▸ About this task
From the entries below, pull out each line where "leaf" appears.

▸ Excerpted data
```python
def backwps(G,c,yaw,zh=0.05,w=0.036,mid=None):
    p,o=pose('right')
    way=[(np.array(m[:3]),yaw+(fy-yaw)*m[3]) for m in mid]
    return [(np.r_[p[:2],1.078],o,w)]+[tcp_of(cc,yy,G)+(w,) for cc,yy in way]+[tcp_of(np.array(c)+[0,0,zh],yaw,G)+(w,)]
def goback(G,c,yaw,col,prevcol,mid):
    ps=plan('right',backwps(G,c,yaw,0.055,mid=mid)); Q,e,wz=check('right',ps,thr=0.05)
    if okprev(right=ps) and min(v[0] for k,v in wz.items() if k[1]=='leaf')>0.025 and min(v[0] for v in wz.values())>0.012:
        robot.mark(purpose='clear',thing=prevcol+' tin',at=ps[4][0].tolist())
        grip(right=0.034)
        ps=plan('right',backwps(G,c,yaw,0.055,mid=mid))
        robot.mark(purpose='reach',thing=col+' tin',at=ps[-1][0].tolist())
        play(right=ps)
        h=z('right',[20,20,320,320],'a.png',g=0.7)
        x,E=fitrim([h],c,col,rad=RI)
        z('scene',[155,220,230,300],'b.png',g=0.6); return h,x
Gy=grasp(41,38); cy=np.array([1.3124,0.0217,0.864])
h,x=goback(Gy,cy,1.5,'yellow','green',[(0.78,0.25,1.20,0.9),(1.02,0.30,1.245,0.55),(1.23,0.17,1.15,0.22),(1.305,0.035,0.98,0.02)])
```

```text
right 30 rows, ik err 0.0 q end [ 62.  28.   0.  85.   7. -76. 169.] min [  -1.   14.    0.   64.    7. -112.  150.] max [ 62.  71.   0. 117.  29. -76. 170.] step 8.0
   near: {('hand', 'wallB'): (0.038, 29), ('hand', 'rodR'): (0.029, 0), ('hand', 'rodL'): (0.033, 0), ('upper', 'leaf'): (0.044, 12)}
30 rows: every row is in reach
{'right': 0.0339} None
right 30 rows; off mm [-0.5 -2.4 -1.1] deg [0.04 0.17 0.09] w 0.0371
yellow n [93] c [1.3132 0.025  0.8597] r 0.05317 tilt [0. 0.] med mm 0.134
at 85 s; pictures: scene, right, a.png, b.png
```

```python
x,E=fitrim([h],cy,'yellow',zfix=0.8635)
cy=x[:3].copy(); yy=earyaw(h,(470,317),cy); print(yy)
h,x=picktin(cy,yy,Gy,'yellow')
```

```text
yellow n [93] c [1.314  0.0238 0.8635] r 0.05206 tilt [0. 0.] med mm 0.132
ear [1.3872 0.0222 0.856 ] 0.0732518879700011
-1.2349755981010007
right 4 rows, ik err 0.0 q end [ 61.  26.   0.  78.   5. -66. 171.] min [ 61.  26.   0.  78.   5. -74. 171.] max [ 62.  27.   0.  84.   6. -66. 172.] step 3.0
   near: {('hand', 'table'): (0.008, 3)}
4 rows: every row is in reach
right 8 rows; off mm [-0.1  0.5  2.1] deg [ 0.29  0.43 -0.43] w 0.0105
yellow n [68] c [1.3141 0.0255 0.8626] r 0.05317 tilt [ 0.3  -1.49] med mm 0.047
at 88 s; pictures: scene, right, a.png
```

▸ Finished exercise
    if okprev(right=ps) and min(v[0] for k,v in wz.items() if k[1]=='leaf')>0.025 and min(v[0] for v in wz.values())>0.012:
   near: {('hand', 'wallB'): (0.038, 29), ('hand', 'rodR'): (0.029, 0), ('hand', 'rodL'): (0.033, 0), ('upper', 'leaf'): (0.044, 12)}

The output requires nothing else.